[School-of-data] 'Tabula helps you liberate data tables trapped inside evil PDFs'

Tom Morris tfmorris at gmail.com
Sat Apr 6 21:01:38 UTC 2013


Tabula's principal contribution seems to be the web uploading
interface and queuing mechanism.  It doesn't do page segmentation or
table identification and it's table processing seems somewhat
rudimentary.

People who are interested in this will likely be interested in the
ICDAR 2013 Table competition which is underway now and its associated
corpus.
http://www.tamirhassan.com/competition.html


On Sat, Apr 6, 2013 at 1:02 AM, Eldan Goldenberg <eldang at gmail.com> wrote:

> I haven't tried it yet, but it doesn't look like the process for self-hosting on a local OSX or Linux box is too onerous:
> https://github.com/jazzido/tabula/blob/master/README.md#manual-installation-os-x-or-linux

The directions are really only for OS X, not Linux.  I just did an
Ubuntu installation and it requires building the latest OpenCV & MuPDF
from source, so it's not as simple as using a package manager, but
it's doable given 750 MB of free disk space and a free hour of time.
I'll contribute the Ubuntu directions back in a pull request to make
it easier for the next person, but they could simplify matters greatly
with a little attention to the dependencies.

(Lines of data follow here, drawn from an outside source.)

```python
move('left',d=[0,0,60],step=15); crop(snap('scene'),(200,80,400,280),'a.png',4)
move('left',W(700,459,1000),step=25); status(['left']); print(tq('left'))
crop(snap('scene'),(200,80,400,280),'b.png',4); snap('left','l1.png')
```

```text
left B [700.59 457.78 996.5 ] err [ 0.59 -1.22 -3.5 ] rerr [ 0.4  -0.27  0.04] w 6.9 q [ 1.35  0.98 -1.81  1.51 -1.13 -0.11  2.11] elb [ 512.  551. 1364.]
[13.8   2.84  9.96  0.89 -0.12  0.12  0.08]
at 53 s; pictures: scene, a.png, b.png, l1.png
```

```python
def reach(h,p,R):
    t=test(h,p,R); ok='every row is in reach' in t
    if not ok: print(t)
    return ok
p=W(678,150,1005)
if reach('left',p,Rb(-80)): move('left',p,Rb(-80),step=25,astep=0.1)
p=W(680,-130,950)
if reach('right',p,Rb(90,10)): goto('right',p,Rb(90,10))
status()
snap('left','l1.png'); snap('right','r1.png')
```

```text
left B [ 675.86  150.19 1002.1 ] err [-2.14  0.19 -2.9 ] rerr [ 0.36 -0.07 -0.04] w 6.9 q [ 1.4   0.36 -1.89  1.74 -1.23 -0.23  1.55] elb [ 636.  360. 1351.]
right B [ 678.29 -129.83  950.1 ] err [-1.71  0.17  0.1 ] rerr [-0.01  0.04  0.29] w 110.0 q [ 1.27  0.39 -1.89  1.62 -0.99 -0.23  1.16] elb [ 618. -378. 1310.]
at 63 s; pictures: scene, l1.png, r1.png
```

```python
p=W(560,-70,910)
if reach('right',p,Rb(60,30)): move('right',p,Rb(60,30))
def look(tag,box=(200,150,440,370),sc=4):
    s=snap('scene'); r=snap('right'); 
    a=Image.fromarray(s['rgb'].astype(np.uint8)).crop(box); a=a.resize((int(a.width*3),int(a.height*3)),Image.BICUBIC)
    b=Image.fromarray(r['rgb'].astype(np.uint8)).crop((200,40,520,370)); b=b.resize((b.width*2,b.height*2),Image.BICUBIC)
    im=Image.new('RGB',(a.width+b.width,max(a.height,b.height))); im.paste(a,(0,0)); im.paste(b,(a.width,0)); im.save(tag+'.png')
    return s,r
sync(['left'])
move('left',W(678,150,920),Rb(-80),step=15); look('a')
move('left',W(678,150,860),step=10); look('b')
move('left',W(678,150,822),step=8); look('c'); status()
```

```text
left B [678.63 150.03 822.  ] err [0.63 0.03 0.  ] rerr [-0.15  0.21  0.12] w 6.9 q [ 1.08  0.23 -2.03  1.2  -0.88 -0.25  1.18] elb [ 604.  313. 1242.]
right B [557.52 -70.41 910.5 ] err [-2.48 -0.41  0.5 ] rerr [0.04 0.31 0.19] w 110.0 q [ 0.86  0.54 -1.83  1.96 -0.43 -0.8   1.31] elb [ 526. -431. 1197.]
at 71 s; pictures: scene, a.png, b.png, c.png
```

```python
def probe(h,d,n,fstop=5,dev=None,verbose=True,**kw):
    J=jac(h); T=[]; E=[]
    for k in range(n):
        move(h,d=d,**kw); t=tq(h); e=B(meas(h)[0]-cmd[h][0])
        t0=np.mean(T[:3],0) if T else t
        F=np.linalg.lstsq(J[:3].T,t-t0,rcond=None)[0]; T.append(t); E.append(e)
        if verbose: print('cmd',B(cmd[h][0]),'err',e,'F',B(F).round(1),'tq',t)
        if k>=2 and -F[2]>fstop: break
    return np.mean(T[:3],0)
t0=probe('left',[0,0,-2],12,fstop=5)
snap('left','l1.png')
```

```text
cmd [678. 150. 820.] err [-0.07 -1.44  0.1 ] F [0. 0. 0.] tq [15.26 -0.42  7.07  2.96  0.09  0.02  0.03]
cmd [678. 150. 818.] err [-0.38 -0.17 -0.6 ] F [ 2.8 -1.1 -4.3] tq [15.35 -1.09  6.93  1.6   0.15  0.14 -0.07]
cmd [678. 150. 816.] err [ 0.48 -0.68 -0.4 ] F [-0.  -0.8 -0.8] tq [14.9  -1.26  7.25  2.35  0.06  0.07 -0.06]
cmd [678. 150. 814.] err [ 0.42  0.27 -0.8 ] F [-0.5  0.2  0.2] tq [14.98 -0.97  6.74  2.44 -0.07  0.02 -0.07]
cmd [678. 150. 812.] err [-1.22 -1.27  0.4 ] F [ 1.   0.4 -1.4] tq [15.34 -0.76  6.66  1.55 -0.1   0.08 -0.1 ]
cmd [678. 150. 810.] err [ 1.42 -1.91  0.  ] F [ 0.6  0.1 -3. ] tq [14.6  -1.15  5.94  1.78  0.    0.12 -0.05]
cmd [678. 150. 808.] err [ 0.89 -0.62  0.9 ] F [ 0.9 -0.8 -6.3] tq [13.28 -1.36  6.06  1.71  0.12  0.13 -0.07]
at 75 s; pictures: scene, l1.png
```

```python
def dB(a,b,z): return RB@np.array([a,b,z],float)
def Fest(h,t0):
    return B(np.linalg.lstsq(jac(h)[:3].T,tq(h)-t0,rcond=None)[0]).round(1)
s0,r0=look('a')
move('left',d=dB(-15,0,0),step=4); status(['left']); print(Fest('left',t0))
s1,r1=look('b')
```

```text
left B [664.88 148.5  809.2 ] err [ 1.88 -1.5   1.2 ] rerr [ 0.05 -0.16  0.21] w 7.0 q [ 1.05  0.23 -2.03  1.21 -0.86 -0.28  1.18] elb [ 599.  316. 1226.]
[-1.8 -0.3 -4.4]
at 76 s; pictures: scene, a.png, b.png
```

On Sat, Apr 6, 2013 at 3:16 AM, Peter Murray-Rust <pm286 at cam.ac.uk> wrote:

> [Tabula] still (I think) needs tables fed one at a time

Correct, they don't do any page segmentation or table identification.
The table boundaries need to be hand-drawn for each table and the
resulting CSV data copied individually.  It would be pretty tedious
for a paper with lots of tables.

It's got some other quirks (e.g. putting question marks in empty
cells) and limitations (e.g. word segmentation is dodgy).  It would be
interesting to see how its quality compares to PDF2Table or some of
the commercial alternatives (a good meta project).